Jun 17 1962
From The Space Library
Testimony by NASA Administrator Webb before House Appropriations subcommittee was released in which he declared that the U.S. has given far more than it has received in exchanges of space flight findings with the Soviet Union. By publicly releasing information gained from space flights, the U.S. is " . . . cooperating with them, but not getting very much in the way of return cooperation," he said. Webb defended U.S. policy of making space research results generally available: "We are, in this open way, exposing the problems just ahead of us to the largest number of able minds all around the world. This is really the way mankind has made its forward advance. No one can tell from which mind comes the solution to a problem.
"I think the progress which can come from this can never be matched by Russia and the nations which do these things in secret." USAF announced launching of an unidentified satellite with an Atlas-Agena booster from Point Arguello, Calif.
In an address at Northeastern University in Boston, NASA Administrator James E. Webb told the graduating class that "change and the accelerating rate of change will be the dominant features of your existence." In discussing NASA’s program, he pointed out that in 1961 the nine largest contractors, who received 62 per cent of NASA contracts, actually purchased or subcontracted well over half this work to 10,989 first-tier suppliers or subcontractors located in 46 states and the District of Columbia. While 56 per cent of NASA direct purchases and contract awards ($25,000 or more) went to states west of the Mississippi, the award of subcontracts so shifted the distribution that 53 per cent of the dollars were actually spent east of the Mississippi. All regions of the nation can contribute to "the full development of the possibilities inherent in the application of scientific and technical advances," and share in "the potential for a period of economic growth that will bring a flowering of human progress, education, and culture."
Senator Hubert Humphrey spoke on the floor on the coordination of information between DOD, NASA, and AEC, and inserted in the record a memo of June 13, 1962, in which he criticized NASA’s information exchanges. He stated: "NASA has developed highly advanced blueprints, so to speak, for information exchange. . .
The blueprints are a long way from realization. . . . [NASA] possesses, moreover, in-house personnel and a principal information contractor with a very high degree of professional competence." Through the official Soviet newspaper Pravda, the U.S.S.R. asserted that the U.S. was endangering an international program for cooperation in the use and exploration of outer space by failing to accept the Soviet drafts of codes to regulate activities in space, and by planning to undertake a program for the military use of space.
Prarda reported: The "United States thus had left the door open for carrying the armament race into outer space. It seems that American representatives have come to Geneva not so much to negotiate on the peaceful exploration of space as to justify by legal pettifogging the Pentagon's militaristic plans in space and these plans already are too well known." Dr. Wernher von Braun, MSFC Director, presented cash invention awards totaling $1,750 to 5 employees on behalf of the NASA Inventions and Contributions Board. Award of $750, highest at MSFC to date, went to engineer Billy C. Hughes for feeder restrictor for gas-bearing gyros to be used for Saturn guidance platform. Other inventors honored were John R. Rasquin and Robert J. Schwinghamer ($500 jointly) for device that electronically measures roll during rocket assembly; Wilhelm Angele and Hans G. .Martineck ($400 jointly) for an electrical cabling system; and Martineck ($100 singly) for plug and connector for miniaturized circuits.
In address to Loyola University in Los Angeles, Gen. Bernard A. Schriever (USAF) said: "For the first time in history, scientific and engineering knowledge gives man a realistic means of world wide attack on the age-old problems of hunger, poverty, and disease . . . Now science has opened the way to space.
"There is every reason to be grateful for this new knowledge and power.
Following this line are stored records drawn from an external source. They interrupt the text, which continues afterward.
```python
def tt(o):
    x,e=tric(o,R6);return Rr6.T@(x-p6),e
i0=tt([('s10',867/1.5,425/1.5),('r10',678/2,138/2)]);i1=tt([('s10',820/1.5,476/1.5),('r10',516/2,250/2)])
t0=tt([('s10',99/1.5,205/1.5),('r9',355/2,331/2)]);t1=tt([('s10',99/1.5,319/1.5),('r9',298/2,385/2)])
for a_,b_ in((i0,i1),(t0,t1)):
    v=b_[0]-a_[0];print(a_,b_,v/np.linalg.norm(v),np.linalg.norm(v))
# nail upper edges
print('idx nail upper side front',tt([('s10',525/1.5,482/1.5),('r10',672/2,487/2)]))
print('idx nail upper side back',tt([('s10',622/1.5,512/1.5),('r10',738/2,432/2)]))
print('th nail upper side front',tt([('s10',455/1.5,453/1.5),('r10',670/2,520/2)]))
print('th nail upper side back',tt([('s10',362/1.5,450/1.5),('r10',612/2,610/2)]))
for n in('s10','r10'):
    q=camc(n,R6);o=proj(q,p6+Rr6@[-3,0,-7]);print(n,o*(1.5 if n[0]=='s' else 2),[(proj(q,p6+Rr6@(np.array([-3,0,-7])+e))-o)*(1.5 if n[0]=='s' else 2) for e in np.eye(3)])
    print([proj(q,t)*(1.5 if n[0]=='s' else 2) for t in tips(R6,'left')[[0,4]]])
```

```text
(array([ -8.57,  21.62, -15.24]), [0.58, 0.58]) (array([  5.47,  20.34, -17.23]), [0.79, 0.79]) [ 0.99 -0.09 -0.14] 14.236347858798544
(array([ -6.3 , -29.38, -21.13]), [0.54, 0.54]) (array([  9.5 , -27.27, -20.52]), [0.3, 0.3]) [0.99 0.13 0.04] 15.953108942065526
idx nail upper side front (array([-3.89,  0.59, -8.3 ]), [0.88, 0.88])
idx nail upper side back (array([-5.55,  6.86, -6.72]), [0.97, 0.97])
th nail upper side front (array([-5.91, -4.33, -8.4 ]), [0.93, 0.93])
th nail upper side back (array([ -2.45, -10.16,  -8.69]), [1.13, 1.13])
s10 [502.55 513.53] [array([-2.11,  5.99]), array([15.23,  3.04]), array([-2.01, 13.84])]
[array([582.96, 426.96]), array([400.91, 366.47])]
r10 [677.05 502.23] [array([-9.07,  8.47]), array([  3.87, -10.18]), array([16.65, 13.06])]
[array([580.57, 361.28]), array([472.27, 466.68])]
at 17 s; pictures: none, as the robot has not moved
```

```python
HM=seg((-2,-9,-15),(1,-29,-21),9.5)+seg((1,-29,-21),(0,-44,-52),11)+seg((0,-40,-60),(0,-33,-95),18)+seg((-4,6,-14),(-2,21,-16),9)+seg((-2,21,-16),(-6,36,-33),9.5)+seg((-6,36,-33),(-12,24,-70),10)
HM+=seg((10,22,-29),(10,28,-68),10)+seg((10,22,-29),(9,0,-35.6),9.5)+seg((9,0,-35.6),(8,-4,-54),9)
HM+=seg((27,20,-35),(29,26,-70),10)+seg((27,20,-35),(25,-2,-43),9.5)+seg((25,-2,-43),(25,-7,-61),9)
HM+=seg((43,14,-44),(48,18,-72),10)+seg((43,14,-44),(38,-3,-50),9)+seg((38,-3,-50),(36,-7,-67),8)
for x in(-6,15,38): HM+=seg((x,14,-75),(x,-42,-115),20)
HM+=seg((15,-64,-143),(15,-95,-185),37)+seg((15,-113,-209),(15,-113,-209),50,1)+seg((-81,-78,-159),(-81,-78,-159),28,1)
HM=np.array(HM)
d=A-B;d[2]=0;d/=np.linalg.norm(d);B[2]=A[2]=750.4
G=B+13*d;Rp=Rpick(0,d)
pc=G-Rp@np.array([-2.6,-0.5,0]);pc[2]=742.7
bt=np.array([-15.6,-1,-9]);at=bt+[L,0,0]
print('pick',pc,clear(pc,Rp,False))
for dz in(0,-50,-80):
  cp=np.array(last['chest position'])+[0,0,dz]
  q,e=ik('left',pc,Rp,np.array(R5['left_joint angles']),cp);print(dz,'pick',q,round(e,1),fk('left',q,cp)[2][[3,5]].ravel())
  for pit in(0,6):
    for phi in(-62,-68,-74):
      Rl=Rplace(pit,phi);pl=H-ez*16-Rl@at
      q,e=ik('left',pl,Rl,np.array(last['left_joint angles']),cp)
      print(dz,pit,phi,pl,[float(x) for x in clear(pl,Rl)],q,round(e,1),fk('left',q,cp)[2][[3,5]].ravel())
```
But some have gone too far. Instead of merely accepting and using the fruits of scientific discovery, they have made a religion of science. This, in essence, is what has happened under Communism—and it has turned out to be the most false, deceptive, and cruel religion the world has ever known. It means that men and women are treated the way a biologist treats plants and animals. It is power without principle . . ."
June 17–August 10: Space Science Summer Study, sponsored by National Academy of Sciences Office of Space Sciences (funded by NASA grant), held at State University of Iowa, Dr. James Van Allen as chairman. Scientists represented NASA, DOD, AEC, NSF, industry and research organizations. Review of NASA’s space science program was contained in a detailed NAS report released January 1963.